These losses, however, were not without the terrific gains we continue to enjoy in 2016: Ed Adams, former director of the BYU School of Communications, assumed the position of Dean of the College of Fine Arts and Communications, while Kirt Saville, Professor of Music Education and Associate Director of Bands, was appointed Director of the School of Music. Ed and Kirt have concurrently assumed the roles of Chair and Vice-Chair, respectively, of the Barlow Board of Directors. These men bring a wealth of experience and perspective, and I am thrilled to be working with them. In addition to administrative changes at BYU, family representative Alice Barlow Jones completed her term on the Board. Her sister, Nancy Barlow Cox, is now the family representative. Alice has been instrumental in keeping the vision of her parents, Milton and Gloria Barlow, alive for our judges and guests each year. Nancy continues this tradition and brings great energy and vision to the Endowment.
Last year we also bid farewell to Stacy Garrop, an illustrious composer and member of our Board of Advisors, after six years of service. Stacy possessed an excellent eye and ear for the craft and creativity that Barlow aims to promote each year. Her dedication and friendship to the Endowment and its cause have made a permanent impression. We are elated to have welcomed composer Dorothy Chang, of Vancouver, BC, to the board of advisors for our 2016 summer meetings. We look forward to working with her during her term and anticipate the valuable difference she will make.
My greatest joy in serving as executive director is the opportunity I have to hear such fabulous music from around the world. If the current climate (political, social, and environmental) is tumultuous, the Barlow Endowment continues to seek out and uphold work of great beauty and significance. In that spirit, I conclude with these words of Sir Michael Tippett (as relayed to the BYU School of Music many years ago by erstwhile Barlow Advisor, Steven Stucky, who passed away last year):
Whether society has felt music valuable or needful, I’ve gone on writing because I must. I know that my true function within a society that embraces all of us is to continue an age old tradition, fundamental to our civilization, which goes back into prehistory, and will go forward into the unknown future. This tradition is to create images from the depths of imagination and then to give them form, whether visual, intellectual, or musical. For it is only through images that the inner-world communicates at all: images of the past; shapes of the future; images of vigor for a decadent period; images of calm for one of true violence; images of reconciliation for worlds torn by division; and in an age of mediocrity and shattered dreams, images of abounding, generous, exuberant beauty.
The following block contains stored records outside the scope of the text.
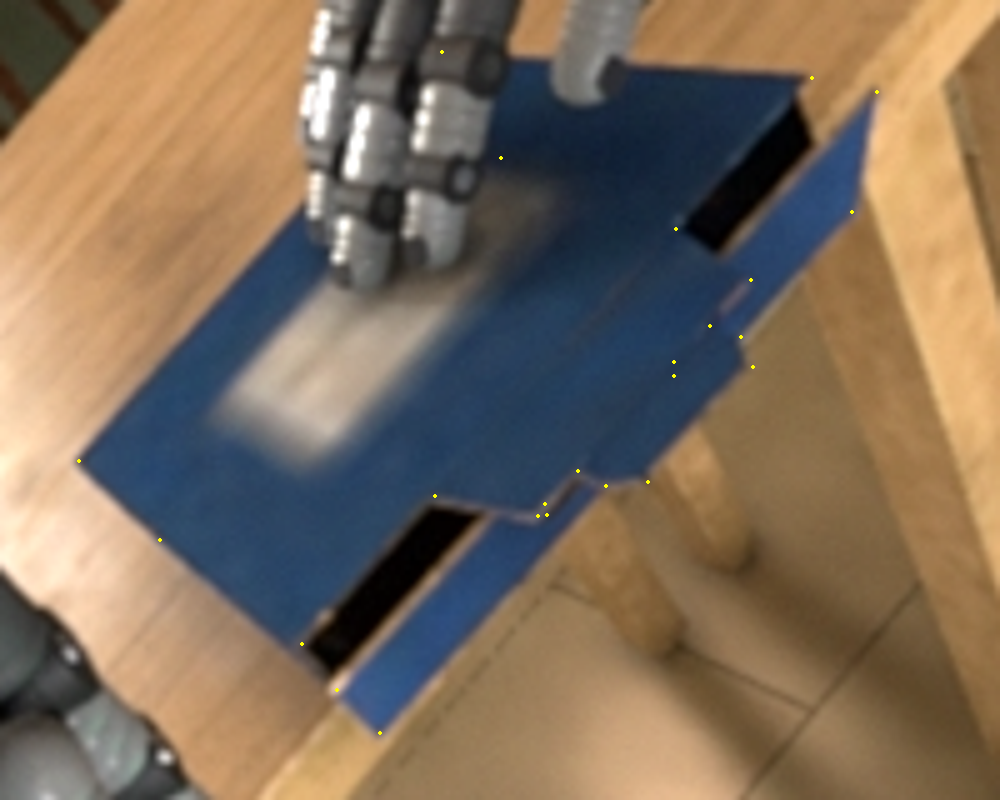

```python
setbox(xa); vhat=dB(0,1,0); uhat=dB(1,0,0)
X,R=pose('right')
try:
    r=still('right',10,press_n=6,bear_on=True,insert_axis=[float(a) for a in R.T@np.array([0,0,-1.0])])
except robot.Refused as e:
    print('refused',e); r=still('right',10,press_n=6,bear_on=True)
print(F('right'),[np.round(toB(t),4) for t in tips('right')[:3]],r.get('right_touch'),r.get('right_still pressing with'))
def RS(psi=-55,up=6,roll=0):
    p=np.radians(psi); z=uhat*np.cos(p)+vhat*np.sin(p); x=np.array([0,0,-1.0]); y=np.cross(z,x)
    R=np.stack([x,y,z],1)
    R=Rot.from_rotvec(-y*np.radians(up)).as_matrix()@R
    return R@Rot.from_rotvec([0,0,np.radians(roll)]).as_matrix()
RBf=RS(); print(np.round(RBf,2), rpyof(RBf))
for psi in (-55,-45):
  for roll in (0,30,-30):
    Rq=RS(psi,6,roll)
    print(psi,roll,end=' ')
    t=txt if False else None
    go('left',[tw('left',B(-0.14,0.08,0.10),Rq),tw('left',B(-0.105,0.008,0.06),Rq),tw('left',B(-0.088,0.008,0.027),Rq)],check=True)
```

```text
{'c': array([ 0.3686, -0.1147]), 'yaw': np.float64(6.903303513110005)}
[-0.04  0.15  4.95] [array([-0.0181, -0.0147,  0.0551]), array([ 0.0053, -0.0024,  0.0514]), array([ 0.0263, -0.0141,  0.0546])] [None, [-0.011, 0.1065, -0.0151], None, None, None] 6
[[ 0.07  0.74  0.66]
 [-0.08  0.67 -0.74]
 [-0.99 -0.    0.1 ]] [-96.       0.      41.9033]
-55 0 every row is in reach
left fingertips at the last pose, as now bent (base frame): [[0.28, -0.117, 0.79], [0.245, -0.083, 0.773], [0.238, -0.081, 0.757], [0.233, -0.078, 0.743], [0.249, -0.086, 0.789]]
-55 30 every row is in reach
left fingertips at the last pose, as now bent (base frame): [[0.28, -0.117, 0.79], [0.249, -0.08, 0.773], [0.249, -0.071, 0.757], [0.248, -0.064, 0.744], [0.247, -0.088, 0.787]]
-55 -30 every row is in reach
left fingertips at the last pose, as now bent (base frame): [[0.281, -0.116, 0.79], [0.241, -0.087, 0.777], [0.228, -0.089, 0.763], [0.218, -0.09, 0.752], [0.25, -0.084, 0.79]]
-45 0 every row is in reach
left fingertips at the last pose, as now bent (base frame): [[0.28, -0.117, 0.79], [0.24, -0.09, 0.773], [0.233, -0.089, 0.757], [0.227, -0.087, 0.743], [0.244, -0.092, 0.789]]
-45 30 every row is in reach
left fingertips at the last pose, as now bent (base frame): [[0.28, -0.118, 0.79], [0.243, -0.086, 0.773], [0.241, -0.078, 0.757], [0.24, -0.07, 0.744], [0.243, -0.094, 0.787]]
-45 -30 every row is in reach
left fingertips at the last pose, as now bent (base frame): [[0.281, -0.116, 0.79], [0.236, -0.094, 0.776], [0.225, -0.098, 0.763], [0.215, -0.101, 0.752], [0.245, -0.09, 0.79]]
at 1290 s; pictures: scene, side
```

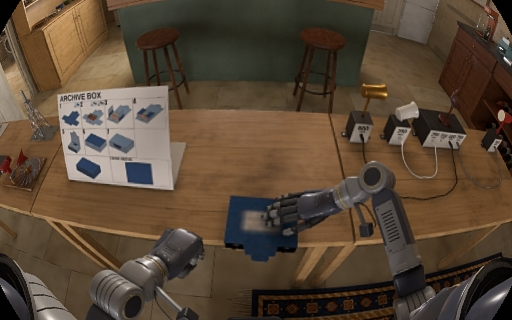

P articipating as a Barlow Intern proved to be a rewarding experience. I have received few opportunities that offered such insight. Not only did the internship provide opportunities for skill building in several areas, but it also provided an immersive perspective on competitive musical competitions. It is an experience I value and recommend to any who are offered the opportunity.
After organizing hundreds of submissions, which included CD’s, scores and bios, I feel a heightened awareness of how my own compositions compare. Though I personally attempt to follow my ambitions and intuition within my music, avoiding comparison, I can now better objectively compare my compositions against others with whom I may be competing.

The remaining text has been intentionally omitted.